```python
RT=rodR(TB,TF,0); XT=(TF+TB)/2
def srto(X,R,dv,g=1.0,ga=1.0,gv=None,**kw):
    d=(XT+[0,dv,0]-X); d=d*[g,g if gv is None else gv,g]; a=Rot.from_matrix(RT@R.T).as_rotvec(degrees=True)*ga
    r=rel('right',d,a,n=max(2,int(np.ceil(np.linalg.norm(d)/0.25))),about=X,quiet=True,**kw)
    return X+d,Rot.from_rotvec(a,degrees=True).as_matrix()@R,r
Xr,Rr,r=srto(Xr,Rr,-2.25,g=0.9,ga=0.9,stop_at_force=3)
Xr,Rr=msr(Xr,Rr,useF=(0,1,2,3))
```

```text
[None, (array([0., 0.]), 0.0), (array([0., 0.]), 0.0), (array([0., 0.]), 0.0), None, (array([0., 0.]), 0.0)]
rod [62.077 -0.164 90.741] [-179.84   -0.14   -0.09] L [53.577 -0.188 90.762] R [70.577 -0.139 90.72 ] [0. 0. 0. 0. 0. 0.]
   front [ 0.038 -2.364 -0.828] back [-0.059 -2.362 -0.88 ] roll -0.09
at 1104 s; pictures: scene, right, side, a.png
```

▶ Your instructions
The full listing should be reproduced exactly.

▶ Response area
```python
RT=rodR(TB,TF,0); XT=(TF+TB)/2
def srto(X,R,dv,g=1.0,ga=1.0,gv=None,**kw):
    d=(XT+[0,dv,0]-X); d=d*[g,g if gv is None else gv,g]; a=Rot.from_matrix(RT@R.T).as_rotvec(degrees=True)*ga
    r=rel('right',d,a,n=max(2,int(np.ceil(np.linalg.norm(d)/0.25))),about=X,quiet=True,**kw)
    return X+d,Rot.from_rotvec(a,degrees=True).as_matrix()@R,r
Xr,Rr,r=srto(Xr,Rr,-2.25,g=0.9,ga=0.9,stop_at_force=3)
Xr,Rr=msr(Xr,Rr,useF=(0,1,2,3))
```

```text
[None, (array([0., 0.]), 0.0), (array([0., 0.]), 0.0), (array([0., 0.]), 0.0), None, (array([0., 0.]), 0.0)]
rod [62.077 -0.164 90.741] [-179.84   -0.14   -0.09] L [53.577 -0.188 90.762] R [70.577 -0.139 90.72 ] [0. 0. 0. 0. 0. 0.]
   front [ 0.038 -2.364 -0.828] back [-0.059 -2.362 -0.88 ] roll -0.09
at 1104 s; pictures: scene, right, side, a.png
```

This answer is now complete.